Genomic intellectual property and clinical testing

Brian A. Jackson

Brian A. Jackson, PhD, is an associate physical scientist at the RAND Corp. (Santa Monica, CA). He can be contacted at bjackson@rand.org.

After intense efforts by both the public and private sectors, the well-publicized race to sequence the human genome was completed just over two years ago. Both the clinical and scientific communities are still exploring the opportunities presented by this availability of large amounts of genetic sequence information. At the same time, many public and private organizations are also trying to understand the consequences of another race run in parallel to the sequencing efforts: the race to file patents on gene sequences and fragments in an attempt to profit from the potential medical and other uses of the identified genes.

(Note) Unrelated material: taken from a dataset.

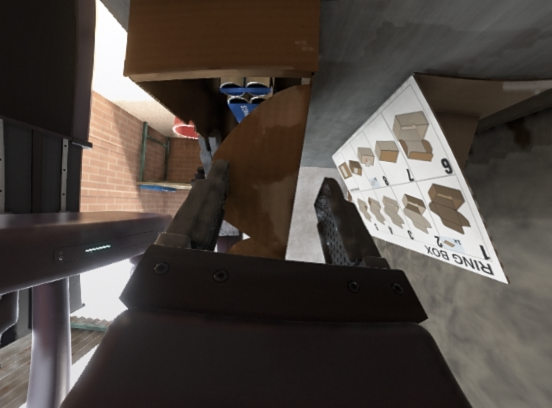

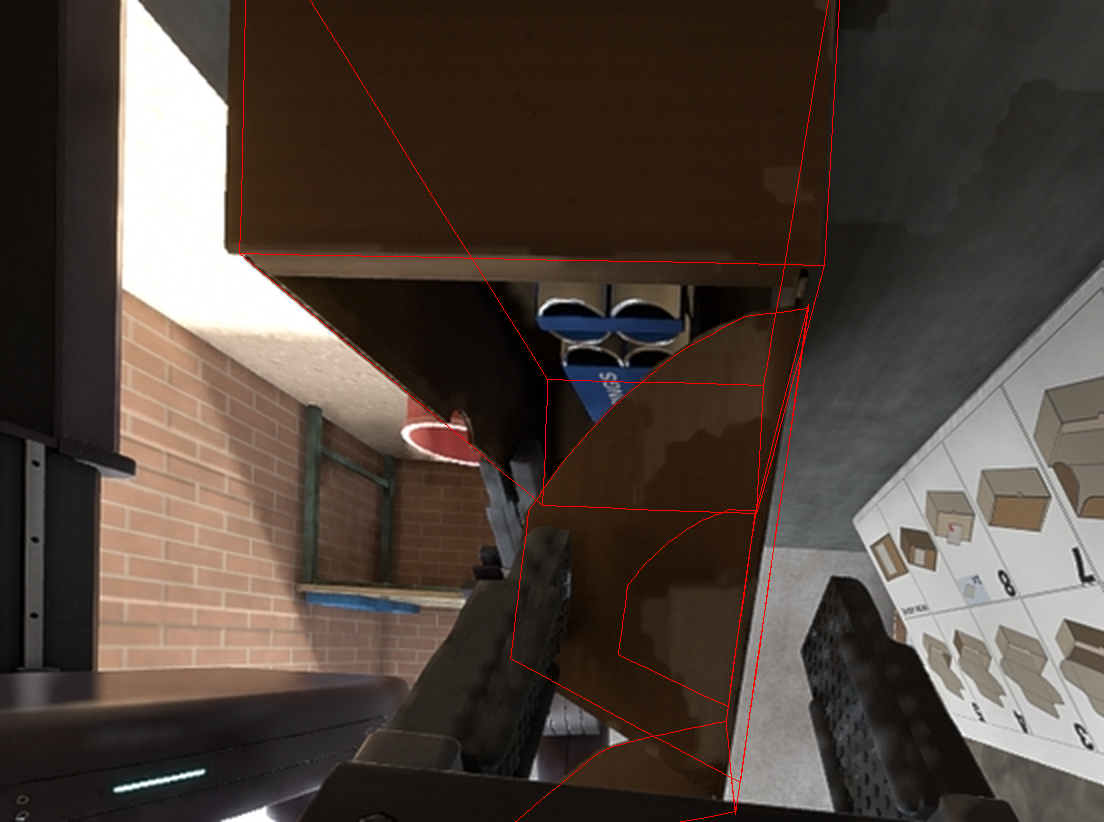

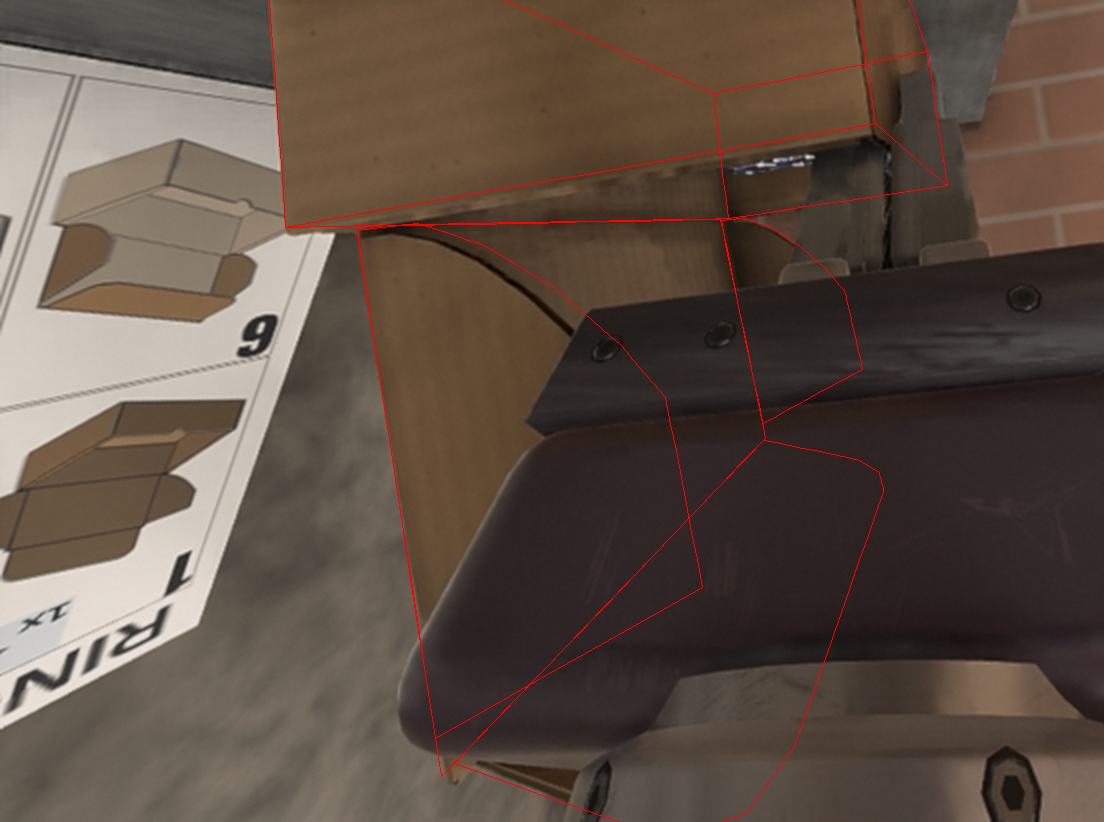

During the sequencing of the genome, considerable attention was paid to the potential of the genomic information to assist in clinical decision making and improve the delivery of healthcare. However, in this postgenomics era, the property rights assigned by gene sequence patents could significantly impede the broad realization of this potential. Because the possibility of genome-based diagnostics and personalized medical care represents an important route through which the public could benefit from these advances, the effect of these genomic intellectual property rights on the diagnostics industry is of particular interest and concern.

The Effect of Patent Property Rights

It is necessary for public systems to protect the rights of inventors who invest time and resources to develop novel products and processes. Because the costs involved in imitating a previously developed invention are often minimal, the legal framework provided by the patent system is critical to preserving incentives for future inventors to continue their research.1 However, even while seeking to stimulate innovation, the patent system invariably impedes future inventors as well.

Potential innovators face uncertainties about various issues, such as how their work will fit into the existing patent landscape; the costs of patent searches, negotiation, and licensing; ambiguities about the strategic behaviors of firms holding patents in the technology area; and the risk of significant legal expenses associated with patent litigation. Patents also have positive and negative effects on the diffusion of technologies. On the one hand, they provide incentives for companies to produce products derived from the patented technologies. On the other, they restrict the availability of technologies for broad use by all firms in an industry or technology area.2 As a result, the patent system seeks to balance these potential negative and positive effects to produce an efficient technology policy for the nation as a whole.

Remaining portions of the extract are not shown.